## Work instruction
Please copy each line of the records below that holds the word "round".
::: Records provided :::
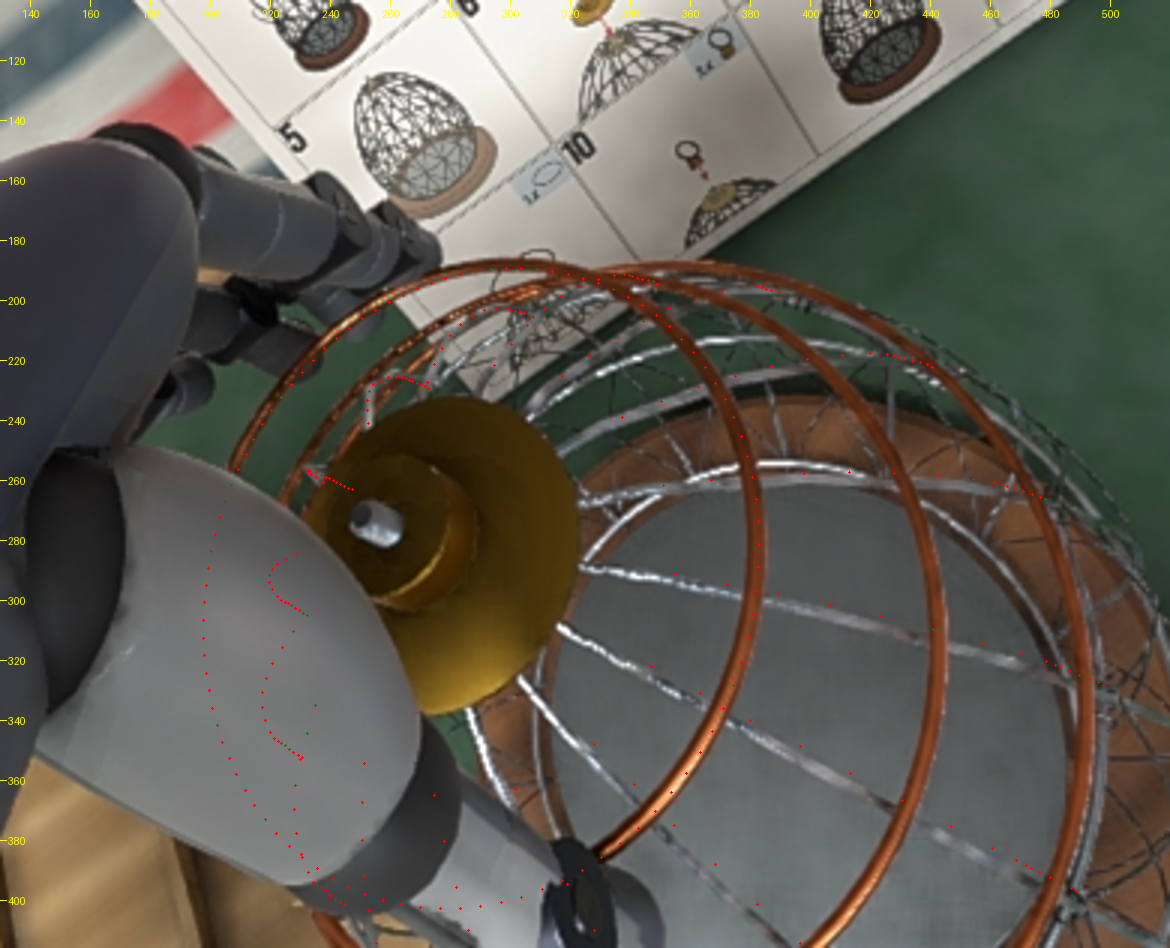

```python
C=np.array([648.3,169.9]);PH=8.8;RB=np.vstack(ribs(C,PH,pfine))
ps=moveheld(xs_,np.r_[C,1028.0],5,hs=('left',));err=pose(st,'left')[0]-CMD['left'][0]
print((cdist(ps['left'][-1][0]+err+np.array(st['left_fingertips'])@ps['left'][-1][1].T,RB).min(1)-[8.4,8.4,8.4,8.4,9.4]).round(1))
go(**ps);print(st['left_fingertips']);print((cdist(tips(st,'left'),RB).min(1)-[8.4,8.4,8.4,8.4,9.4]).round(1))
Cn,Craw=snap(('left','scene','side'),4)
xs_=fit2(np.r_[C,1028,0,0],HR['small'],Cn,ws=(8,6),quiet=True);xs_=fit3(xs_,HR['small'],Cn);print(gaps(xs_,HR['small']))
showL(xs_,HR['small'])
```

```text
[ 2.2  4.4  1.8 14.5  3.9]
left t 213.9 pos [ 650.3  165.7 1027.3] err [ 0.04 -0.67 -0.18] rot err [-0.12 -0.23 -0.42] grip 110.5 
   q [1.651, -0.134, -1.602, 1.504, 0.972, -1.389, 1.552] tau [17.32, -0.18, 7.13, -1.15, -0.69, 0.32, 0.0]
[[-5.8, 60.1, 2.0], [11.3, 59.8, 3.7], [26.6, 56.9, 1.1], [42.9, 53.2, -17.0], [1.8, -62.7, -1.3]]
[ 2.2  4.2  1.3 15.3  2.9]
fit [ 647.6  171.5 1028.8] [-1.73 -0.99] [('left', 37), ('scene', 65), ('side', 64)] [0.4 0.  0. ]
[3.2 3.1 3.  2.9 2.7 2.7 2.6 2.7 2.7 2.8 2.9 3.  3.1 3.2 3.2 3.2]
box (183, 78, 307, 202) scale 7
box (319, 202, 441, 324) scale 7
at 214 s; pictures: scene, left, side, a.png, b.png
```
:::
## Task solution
print((cdist(ps['left'][-1][0]+err+np.array(st['left_fingertips'])@ps['left'][-1][1].T,RB).min(1)-[8.4,8.4,8.4,8.4,9.4]).round(1))
go(**ps);print(st['left_fingertips']);print((cdist(tips(st,'left'),RB).min(1)-[8.4,8.4,8.4,8.4,9.4]).round(1))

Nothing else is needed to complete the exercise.